The Romantic Sanity of 'Like Crazy'
The Sundance favorite movingly captures the fragility of love

Like Crazy, a touching and understated romantic drama from writer-director Drake Doremus, begins with a two-page handwritten note pinned beneath a windshield-wiper blade: an invitation for coffee from a girl (Felicity Jones) to a boy (Anton Yelchin), which concludes with the caveat, "P.S. Please don't think I'm a nutcase." She isn't, and he doesn't imagine her to be. Her name is Anna, and she is a British national and would-be writer completing a college degree in Los Angeles. His name is Jacob, and he is in the furniture-design program. Coffee evolves into dinner, which evolves into dates at the go-kart track and snuggling on the beach as the sun sets behind the Santa Monica pier. She introduces him to Scotch. He makes her a chair. Beneath the sheets, he asks, "What are we going to do after we graduate?"
The question becomes real all too quickly, as school ends and with it Anna's student visa. Just before she is scheduled to leave for England, the couple takes an overnight getaway to Catalina Island. But it turns into a too-long goodbye, clouded over by the specter of the separation to come. The next morning, Anna proposes an alternative scenario: She skip her flight and overstay her visa. Jacob is skeptical until she confronts him with an impervious argument: "We can stay in bed all summer."
But their stolen season carries a steep price. At summer's end, Anna flies home for a wedding, and when she returns to the States on a tourist visa she is detained and then turned back for her prior infraction. Lawyers are consulted; visits to London taken; plans for their future together made, and broken, and re-made. Weeks turn to months, and months to a year, then two, the emotional distance between the young lovers oscillating as clearly as the geographic. Jacob begins to move on with another woman (Jennifer Lawrence); Anna pulls him back. Perhaps they can get married. Perhaps he can move to England. Perhaps, perhaps.

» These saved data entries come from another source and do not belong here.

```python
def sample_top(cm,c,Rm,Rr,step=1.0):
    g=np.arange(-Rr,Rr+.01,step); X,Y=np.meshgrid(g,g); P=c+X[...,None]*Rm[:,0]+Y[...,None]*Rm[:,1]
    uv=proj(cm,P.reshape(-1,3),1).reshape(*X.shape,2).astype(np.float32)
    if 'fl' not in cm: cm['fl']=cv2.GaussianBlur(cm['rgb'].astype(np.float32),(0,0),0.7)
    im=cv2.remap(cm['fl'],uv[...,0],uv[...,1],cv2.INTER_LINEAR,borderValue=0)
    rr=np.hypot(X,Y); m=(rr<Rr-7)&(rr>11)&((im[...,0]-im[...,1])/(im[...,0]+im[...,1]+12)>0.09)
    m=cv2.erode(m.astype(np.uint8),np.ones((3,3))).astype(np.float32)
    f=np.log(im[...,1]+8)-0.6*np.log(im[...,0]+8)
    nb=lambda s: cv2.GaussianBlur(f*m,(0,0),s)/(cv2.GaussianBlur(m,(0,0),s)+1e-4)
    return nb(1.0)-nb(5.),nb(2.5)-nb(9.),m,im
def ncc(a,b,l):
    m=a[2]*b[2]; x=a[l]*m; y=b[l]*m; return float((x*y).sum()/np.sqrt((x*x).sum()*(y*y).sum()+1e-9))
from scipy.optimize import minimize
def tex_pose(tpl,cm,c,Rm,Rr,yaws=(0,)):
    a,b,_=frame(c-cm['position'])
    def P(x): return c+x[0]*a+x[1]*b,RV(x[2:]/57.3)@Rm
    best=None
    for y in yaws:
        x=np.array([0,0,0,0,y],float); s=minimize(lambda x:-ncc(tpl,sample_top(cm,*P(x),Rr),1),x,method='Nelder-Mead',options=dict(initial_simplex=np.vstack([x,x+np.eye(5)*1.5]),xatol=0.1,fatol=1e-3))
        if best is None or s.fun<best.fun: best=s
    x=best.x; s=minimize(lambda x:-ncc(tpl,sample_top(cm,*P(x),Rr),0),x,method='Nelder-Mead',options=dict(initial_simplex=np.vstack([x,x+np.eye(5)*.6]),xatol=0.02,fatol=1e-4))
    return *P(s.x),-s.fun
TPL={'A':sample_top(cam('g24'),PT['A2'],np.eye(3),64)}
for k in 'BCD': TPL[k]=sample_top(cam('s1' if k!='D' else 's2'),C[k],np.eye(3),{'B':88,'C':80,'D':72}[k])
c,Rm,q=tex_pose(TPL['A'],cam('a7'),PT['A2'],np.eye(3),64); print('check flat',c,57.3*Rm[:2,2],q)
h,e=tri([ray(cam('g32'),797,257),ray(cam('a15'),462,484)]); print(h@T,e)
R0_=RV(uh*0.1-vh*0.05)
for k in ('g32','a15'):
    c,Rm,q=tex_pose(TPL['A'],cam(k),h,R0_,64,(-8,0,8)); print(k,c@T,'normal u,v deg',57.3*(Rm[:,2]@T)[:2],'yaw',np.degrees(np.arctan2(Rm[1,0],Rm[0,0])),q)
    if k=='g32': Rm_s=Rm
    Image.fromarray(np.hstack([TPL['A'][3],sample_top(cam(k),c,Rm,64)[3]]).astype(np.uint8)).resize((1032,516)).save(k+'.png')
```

Belying its title, Like Crazy is a film not about the ferocity of love, but about its fragility. Implications and complications arise between Anna and Jacob, things unsaid and things that can't be undone. Each probes the other gently but insistently for signs of betrayal or unrest: If a breakup looms, better to be the breaker than the breakee.
Doremus's direction is deft and full of delicate touches: the way Anna and Jacob are framed at first separately and then together; a shot of Anna's toes curling nervously as she talks on the phone. Though its look and texture are emphatically, almost definitionally, "indie," the film steers clear of smirky ironies and canned nostalgias. (Yes, Anna and Jacob share a somewhat overstated fondness for Paul Simon's Graceland—and in particular, the song "Crazy Love, Vol. II"—but this is a rare indulgence.)

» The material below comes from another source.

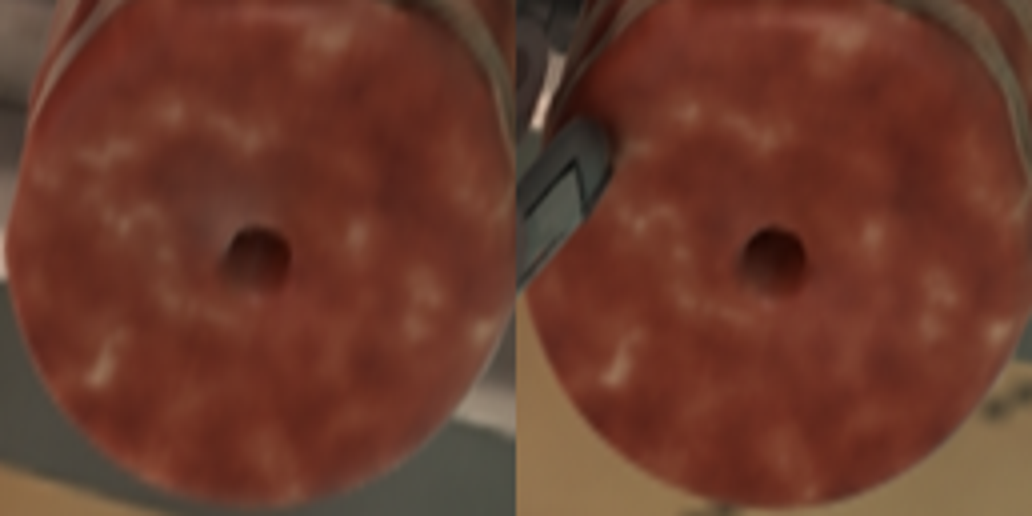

The story is an odd amalgam of the real and invented. The director's ex-wife, who is Austrian, maintains that it is based closely on their relationship and her immigration difficulties. But the dialogue itself was largely improvised by the performers. Whatever its components, the script—credited to Doremus and Ben York Jones—has both the ring of authenticity and an enviable grace of structure, skipping lightly from moment to moment with faith that the audience will fill in the gaps.
As Anna, Jones delivers an indelibly appealing performance: smart, yearning, cursed (but not too deeply) with self-awareness. The role won her a Special Jury prize at Sundance—where Like Crazy took top honors as well—and it hints at possibilities yet to come. Yelchin, too, is excellent, if less sharply defined. His Jacob is vaguer, less moored than Anna, a tide to her moon.

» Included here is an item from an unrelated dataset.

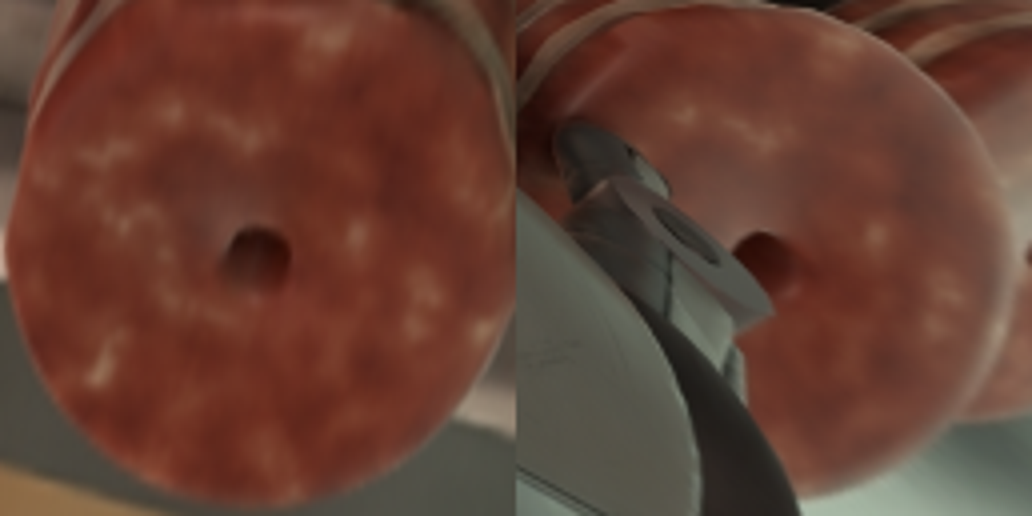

Like Crazy may not rise to the level of bittersweet romances such as The Umbrellas of Cherbourg or Once, but it shares their air of winsome melancholy, of hopes met and unmet. It contains echoes, too, of Annie Hall and The Graduate, especially in its elegant, equivocal conclusion. Like those films, it recognizes that love is a volatile, capricious substance, for which we human beings are frail and imperfect vessels.